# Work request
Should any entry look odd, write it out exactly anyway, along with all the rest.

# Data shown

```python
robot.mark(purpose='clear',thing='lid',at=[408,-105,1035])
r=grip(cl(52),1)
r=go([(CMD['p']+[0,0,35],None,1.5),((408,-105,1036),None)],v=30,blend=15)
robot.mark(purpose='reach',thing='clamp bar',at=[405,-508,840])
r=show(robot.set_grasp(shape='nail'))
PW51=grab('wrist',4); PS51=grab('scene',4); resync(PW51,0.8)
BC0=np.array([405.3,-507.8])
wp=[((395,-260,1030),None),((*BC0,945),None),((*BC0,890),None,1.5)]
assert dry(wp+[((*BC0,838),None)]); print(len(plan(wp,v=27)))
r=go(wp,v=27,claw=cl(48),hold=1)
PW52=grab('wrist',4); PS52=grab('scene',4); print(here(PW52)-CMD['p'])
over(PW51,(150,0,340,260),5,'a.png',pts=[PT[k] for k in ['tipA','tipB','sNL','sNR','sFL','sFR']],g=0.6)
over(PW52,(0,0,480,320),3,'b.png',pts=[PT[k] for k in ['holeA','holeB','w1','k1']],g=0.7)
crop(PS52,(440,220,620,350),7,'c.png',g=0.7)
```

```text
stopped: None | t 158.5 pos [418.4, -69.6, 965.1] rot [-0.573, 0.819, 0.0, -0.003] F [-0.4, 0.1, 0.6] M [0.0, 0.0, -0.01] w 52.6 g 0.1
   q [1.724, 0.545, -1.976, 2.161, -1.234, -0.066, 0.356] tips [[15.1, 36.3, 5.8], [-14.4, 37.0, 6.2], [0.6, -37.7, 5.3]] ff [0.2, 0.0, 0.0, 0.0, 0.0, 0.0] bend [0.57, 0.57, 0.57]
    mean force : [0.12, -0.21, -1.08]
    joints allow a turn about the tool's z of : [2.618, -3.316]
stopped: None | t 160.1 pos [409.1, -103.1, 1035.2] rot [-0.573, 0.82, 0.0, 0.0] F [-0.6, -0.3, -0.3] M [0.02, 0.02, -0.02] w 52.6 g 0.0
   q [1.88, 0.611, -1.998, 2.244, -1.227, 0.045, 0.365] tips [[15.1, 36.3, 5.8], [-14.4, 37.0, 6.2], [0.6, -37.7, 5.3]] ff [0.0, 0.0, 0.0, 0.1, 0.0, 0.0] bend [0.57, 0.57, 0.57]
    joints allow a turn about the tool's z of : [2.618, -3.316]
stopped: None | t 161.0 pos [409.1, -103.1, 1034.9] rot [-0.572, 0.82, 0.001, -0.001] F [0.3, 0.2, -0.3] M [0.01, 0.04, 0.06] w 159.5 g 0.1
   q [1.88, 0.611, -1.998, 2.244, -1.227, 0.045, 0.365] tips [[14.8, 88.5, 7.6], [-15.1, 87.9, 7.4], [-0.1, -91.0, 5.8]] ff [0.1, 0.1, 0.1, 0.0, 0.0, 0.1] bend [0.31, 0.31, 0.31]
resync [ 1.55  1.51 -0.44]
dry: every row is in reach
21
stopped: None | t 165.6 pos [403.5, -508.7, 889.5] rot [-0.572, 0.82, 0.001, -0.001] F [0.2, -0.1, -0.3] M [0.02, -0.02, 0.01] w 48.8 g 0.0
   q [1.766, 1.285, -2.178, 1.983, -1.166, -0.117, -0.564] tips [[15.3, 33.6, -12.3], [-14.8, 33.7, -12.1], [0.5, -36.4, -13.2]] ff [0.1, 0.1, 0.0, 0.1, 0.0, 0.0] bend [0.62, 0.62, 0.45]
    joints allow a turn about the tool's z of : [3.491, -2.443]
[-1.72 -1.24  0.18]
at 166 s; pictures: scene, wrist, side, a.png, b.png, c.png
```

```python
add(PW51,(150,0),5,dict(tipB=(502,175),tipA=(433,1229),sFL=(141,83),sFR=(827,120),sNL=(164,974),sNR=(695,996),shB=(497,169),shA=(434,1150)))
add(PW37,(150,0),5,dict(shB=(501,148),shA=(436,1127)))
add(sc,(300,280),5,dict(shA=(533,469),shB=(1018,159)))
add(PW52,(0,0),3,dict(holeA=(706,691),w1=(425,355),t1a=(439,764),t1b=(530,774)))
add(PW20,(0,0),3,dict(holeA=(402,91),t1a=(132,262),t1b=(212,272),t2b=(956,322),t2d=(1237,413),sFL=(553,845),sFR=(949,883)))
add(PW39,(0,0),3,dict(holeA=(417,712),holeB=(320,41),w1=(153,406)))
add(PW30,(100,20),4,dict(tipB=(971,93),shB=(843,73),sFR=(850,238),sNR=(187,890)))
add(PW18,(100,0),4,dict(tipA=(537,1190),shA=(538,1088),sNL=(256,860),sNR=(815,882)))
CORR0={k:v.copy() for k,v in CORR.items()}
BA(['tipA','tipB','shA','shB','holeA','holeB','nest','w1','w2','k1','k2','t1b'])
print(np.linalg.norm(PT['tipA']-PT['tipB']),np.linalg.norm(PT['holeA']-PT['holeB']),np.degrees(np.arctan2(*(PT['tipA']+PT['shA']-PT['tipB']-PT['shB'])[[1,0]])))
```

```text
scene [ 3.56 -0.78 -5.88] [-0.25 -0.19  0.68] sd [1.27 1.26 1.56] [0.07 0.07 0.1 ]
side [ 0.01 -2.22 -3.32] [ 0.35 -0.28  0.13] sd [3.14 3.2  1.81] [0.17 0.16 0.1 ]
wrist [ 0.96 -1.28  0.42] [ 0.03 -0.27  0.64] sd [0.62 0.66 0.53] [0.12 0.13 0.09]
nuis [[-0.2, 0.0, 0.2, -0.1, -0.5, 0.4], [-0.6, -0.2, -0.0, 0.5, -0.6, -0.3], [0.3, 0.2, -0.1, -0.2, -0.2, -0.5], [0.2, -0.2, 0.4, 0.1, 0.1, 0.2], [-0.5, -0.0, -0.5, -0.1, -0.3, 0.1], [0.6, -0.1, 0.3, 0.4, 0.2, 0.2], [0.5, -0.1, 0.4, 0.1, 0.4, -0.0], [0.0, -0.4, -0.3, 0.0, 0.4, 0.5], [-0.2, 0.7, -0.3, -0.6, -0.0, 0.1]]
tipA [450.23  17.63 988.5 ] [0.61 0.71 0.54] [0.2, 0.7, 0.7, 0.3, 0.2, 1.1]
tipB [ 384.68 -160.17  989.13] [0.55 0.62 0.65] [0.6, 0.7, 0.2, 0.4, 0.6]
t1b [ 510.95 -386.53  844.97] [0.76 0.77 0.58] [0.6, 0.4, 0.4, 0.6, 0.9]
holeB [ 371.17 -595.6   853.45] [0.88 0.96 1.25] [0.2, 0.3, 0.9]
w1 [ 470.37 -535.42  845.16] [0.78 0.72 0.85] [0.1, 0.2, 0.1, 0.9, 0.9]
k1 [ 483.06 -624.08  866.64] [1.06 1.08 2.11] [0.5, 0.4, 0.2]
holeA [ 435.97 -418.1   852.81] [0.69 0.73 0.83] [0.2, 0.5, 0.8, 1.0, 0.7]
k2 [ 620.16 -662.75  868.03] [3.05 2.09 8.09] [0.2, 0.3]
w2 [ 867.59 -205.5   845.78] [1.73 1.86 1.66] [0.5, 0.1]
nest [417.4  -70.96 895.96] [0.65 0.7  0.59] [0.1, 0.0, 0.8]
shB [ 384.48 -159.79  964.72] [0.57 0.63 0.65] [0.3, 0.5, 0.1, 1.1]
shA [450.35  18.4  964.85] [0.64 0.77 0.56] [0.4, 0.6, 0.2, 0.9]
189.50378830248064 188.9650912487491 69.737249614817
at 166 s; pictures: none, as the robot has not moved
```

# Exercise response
```python
robot.mark(purpose='clear',thing='lid',at=[408,-105,1035])
r=grip(cl(52),1)
r=go([(CMD['p']+[0,0,35],None,1.5),((408,-105,1036),None)],v=30,blend=15)
robot.mark(purpose='reach',thing='clamp bar',at=[405,-508,840])
r=show(robot.set_grasp(shape='nail'))
PW51=grab('wrist',4); PS51=grab('scene',4); resync(PW51,0.8)
BC0=np.array([405.3,-507.8])
wp=[((395,-260,1030),None),((*BC0,945),None),((*BC0,890),None,1.5)]
assert dry(wp+[((*BC0,838),None)]); print(len(plan(wp,v=27)))
r=go(wp,v=27,claw=cl(48),hold=1)
PW52=grab('wrist',4); PS52=grab('scene',4); print(here(PW52)-CMD['p'])
over(PW51,(150,0,340,260),5,'a.png',pts=[PT[k] for k in ['tipA','tipB','sNL','sNR','sFL','sFR']],g=0.6)
over(PW52,(0,0,480,320),3,'b.png',pts=[PT[k] for k in ['holeA','holeB','w1','k1']],g=0.7)
crop(PS52,(440,220,620,350),7,'c.png',g=0.7)
```

```text
stopped: None | t 158.5 pos [418.4, -69.6, 965.1] rot [-0.573, 0.819, 0.0, -0.003] F [-0.4, 0.1, 0.6] M [0.0, 0.0, -0.01] w 52.6 g 0.1
   q [1.724, 0.545, -1.976, 2.161, -1.234, -0.066, 0.356] tips [[15.1, 36.3, 5.8], [-14.4, 37.0, 6.2], [0.6, -37.7, 5.3]] ff [0.2, 0.0, 0.0, 0.0, 0.0, 0.0] bend [0.57, 0.57, 0.57]
    mean force : [0.12, -0.21, -1.08]
    joints allow a turn about the tool's z of : [2.618, -3.316]
stopped: None | t 160.1 pos [409.1, -103.1, 1035.2] rot [-0.573, 0.82, 0.0, 0.0] F [-0.6, -0.3, -0.3] M [0.02, 0.02, -0.02] w 52.6 g 0.0
   q [1.88, 0.611, -1.998, 2.244, -1.227, 0.045, 0.365] tips [[15.1, 36.3, 5.8], [-14.4, 37.0, 6.2], [0.6, -37.7, 5.3]] ff [0.0, 0.0, 0.0, 0.1, 0.0, 0.0] bend [0.57, 0.57, 0.57]
    joints allow a turn about the tool's z of : [2.618, -3.316]
stopped: None | t 161.0 pos [409.1, -103.1, 1034.9] rot [-0.572, 0.82, 0.001, -0.001] F [0.3, 0.2, -0.3] M [0.01, 0.04, 0.06] w 159.5 g 0.1
   q [1.88, 0.611, -1.998, 2.244, -1.227, 0.045, 0.365] tips [[14.8, 88.5, 7.6], [-15.1, 87.9, 7.4], [-0.1, -91.0, 5.8]] ff [0.1, 0.1, 0.1, 0.0, 0.0, 0.1] bend [0.31, 0.31, 0.31]
resync [ 1.55  1.51 -0.44]
dry: every row is in reach
21
stopped: None | t 165.6 pos [403.5, -508.7, 889.5] rot [-0.572, 0.82, 0.001, -0.001] F [0.2, -0.1, -0.3] M [0.02, -0.02, 0.01] w 48.8 g 0.0
   q [1.766, 1.285, -2.178, 1.983, -1.166, -0.117, -0.564] tips [[15.3, 33.6, -12.3], [-14.8, 33.7, -12.1], [0.5, -36.4, -13.2]] ff [0.1, 0.1, 0.0, 0.1, 0.0, 0.0] bend [0.62, 0.62, 0.45]
    joints allow a turn about the tool's z of : [3.491, -2.443]
[-1.72 -1.24  0.18]
at 166 s; pictures: scene, wrist, side, a.png, b.png, c.png
```

```python
add(PW51,(150,0),5,dict(tipB=(502,175),tipA=(433,1229),sFL=(141,83),sFR=(827,120),sNL=(164,974),sNR=(695,996),shB=(497,169),shA=(434,1150)))
add(PW37,(150,0),5,dict(shB=(501,148),shA=(436,1127)))
add(sc,(300,280),5,dict(shA=(533,469),shB=(1018,159)))
add(PW52,(0,0),3,dict(holeA=(706,691),w1=(425,355),t1a=(439,764),t1b=(530,774)))
add(PW20,(0,0),3,dict(holeA=(402,91),t1a=(132,262),t1b=(212,272),t2b=(956,322),t2d=(1237,413),sFL=(553,845),sFR=(949,883)))
add(PW39,(0,0),3,dict(holeA=(417,712),holeB=(320,41),w1=(153,406)))
add(PW30,(100,20),4,dict(tipB=(971,93),shB=(843,73),sFR=(850,238),sNR=(187,890)))
add(PW18,(100,0),4,dict(tipA=(537,1190),shA=(538,1088),sNL=(256,860),sNR=(815,882)))
CORR0={k:v.copy() for k,v in CORR.items()}
BA(['tipA','tipB','shA','shB','holeA','holeB','nest','w1','w2','k1','k2','t1b'])
print(np.linalg.norm(PT['tipA']-PT['tipB']),np.linalg.norm(PT['holeA']-PT['holeB']),np.degrees(np.arctan2(*(PT['tipA']+PT['shA']-PT['tipB']-PT['shB'])[[1,0]])))
```

```text
scene [ 3.56 -0.78 -5.88] [-0.25 -0.19  0.68] sd [1.27 1.26 1.56] [0.07 0.07 0.1 ]
side [ 0.01 -2.22 -3.32] [ 0.35 -0.28  0.13] sd [3.14 3.2  1.81] [0.17 0.16 0.1 ]
wrist [ 0.96 -1.28  0.42] [ 0.03 -0.27  0.64] sd [0.62 0.66 0.53] [0.12 0.13 0.09]
nuis [[-0.2, 0.0, 0.2, -0.1, -0.5, 0.4], [-0.6, -0.2, -0.0, 0.5, -0.6, -0.3], [0.3, 0.2, -0.1, -0.2, -0.2, -0.5], [0.2, -0.2, 0.4, 0.1, 0.1, 0.2], [-0.5, -0.0, -0.5, -0.1, -0.3, 0.1], [0.6, -0.1, 0.3, 0.4, 0.2, 0.2], [0.5, -0.1, 0.4, 0.1, 0.4, -0.0], [0.0, -0.4, -0.3, 0.0, 0.4, 0.5], [-0.2, 0.7, -0.3, -0.6, -0.0, 0.1]]
tipA [450.23  17.63 988.5 ] [0.61 0.71 0.54] [0.2, 0.7, 0.7, 0.3, 0.2, 1.1]
tipB [ 384.68 -160.17  989.13] [0.55 0.62 0.65] [0.6, 0.7, 0.2, 0.4, 0.6]
t1b [ 510.95 -386.53  844.97] [0.76 0.77 0.58] [0.6, 0.4, 0.4, 0.6, 0.9]
holeB [ 371.17 -595.6   853.45] [0.88 0.96 1.25] [0.2, 0.3, 0.9]
w1 [ 470.37 -535.42  845.16] [0.78 0.72 0.85] [0.1, 0.2, 0.1, 0.9, 0.9]
k1 [ 483.06 -624.08  866.64] [1.06 1.08 2.11] [0.5, 0.4, 0.2]
holeA [ 435.97 -418.1   852.81] [0.69 0.73 0.83] [0.2, 0.5, 0.8, 1.0, 0.7]
k2 [ 620.16 -662.75  868.03] [3.05 2.09 8.09] [0.2, 0.3]
w2 [ 867.59 -205.5   845.78] [1.73 1.86 1.66] [0.5, 0.1]
nest [417.4  -70.96 895.96] [0.65 0.7  0.59] [0.1, 0.0, 0.8]
shB [ 384.48 -159.79  964.72] [0.57 0.63 0.65] [0.3, 0.5, 0.1, 1.1]
shA [450.35  18.4  964.85] [0.64 0.77 0.56] [0.4, 0.6, 0.2, 0.9]
189.50378830248064 188.9650912487491 69.737249614817
at 166 s; pictures: none, as the robot has not moved
```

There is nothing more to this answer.